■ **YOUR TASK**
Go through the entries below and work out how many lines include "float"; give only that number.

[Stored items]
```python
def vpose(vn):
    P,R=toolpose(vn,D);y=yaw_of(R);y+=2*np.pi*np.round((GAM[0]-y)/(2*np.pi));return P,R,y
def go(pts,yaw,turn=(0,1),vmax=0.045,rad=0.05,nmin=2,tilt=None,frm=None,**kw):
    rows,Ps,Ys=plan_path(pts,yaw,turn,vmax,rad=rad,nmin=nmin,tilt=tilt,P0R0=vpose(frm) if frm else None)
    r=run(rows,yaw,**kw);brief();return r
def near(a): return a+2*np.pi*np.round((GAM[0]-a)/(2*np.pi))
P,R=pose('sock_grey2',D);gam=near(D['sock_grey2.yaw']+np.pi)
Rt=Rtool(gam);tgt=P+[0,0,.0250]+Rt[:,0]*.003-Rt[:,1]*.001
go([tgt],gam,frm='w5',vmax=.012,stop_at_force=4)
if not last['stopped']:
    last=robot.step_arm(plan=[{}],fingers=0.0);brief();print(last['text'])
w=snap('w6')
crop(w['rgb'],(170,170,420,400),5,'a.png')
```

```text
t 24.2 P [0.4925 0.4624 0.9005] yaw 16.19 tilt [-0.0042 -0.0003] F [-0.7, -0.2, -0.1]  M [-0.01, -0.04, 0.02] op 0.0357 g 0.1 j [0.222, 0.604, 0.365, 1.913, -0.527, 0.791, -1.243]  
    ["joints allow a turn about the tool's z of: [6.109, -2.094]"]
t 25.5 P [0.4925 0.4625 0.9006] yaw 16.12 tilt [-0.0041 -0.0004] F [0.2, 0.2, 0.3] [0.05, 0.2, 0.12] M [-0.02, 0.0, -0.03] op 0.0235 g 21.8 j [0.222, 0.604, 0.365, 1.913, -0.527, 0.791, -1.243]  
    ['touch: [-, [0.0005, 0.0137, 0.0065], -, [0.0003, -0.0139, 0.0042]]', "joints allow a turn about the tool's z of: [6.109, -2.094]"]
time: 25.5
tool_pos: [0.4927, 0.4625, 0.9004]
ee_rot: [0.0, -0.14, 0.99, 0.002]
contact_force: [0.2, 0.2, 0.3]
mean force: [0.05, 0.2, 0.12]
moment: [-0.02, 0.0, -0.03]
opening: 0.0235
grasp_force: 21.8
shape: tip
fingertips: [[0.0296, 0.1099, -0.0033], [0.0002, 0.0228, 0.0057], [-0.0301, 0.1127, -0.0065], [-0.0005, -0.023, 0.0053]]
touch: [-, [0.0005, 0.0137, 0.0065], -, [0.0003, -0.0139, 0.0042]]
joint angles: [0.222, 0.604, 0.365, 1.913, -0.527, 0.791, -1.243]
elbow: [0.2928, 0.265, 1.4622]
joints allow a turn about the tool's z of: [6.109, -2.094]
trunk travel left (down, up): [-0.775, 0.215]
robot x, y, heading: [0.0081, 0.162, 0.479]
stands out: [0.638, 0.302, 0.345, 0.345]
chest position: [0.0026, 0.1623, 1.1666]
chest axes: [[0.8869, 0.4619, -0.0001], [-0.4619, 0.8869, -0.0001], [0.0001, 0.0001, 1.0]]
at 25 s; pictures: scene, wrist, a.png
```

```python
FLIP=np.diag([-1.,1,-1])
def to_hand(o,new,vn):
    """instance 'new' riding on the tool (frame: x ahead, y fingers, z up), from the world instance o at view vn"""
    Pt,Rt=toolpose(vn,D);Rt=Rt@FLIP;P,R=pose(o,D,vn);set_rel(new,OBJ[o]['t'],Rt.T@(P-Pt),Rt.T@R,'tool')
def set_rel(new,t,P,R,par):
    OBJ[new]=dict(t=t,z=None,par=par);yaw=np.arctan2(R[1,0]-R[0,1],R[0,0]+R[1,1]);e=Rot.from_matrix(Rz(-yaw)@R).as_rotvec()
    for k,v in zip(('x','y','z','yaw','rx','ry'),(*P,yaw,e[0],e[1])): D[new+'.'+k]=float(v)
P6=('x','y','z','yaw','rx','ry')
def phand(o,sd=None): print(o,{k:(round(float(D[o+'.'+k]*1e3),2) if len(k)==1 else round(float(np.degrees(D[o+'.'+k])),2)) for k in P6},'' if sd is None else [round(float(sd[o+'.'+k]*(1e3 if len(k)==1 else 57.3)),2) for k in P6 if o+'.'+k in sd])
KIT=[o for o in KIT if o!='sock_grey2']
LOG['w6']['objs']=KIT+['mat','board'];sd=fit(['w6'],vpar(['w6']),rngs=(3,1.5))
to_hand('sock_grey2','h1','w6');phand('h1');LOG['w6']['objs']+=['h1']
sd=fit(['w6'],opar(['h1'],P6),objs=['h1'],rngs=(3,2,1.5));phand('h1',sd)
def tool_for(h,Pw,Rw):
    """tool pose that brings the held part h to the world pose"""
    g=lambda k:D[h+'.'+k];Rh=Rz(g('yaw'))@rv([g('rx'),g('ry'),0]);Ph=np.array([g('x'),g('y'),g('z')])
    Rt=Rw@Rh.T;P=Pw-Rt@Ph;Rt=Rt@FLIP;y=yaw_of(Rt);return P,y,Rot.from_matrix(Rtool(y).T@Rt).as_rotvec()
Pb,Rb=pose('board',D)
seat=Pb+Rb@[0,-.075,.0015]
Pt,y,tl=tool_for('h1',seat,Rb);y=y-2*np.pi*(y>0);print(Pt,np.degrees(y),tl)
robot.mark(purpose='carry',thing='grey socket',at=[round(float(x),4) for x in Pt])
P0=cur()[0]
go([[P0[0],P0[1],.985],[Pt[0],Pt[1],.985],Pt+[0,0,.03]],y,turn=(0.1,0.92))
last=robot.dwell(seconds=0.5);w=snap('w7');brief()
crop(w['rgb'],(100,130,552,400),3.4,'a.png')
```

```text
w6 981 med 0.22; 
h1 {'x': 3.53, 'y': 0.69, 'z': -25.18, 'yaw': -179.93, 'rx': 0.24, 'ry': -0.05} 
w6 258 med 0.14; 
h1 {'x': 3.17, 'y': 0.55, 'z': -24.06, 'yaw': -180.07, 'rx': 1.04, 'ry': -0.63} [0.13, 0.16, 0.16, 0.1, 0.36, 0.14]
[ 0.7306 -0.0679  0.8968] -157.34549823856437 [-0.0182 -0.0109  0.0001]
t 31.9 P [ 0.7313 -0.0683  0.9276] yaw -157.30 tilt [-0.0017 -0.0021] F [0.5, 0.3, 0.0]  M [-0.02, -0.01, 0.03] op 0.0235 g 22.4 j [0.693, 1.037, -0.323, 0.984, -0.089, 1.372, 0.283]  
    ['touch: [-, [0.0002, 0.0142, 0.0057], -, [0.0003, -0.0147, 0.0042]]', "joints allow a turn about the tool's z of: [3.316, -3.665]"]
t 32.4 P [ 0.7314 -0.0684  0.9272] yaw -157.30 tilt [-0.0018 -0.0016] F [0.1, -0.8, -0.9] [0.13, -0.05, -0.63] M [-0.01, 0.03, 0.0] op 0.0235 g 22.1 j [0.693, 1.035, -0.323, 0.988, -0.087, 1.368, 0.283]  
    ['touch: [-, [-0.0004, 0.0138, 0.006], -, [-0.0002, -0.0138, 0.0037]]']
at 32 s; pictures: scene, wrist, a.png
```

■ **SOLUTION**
3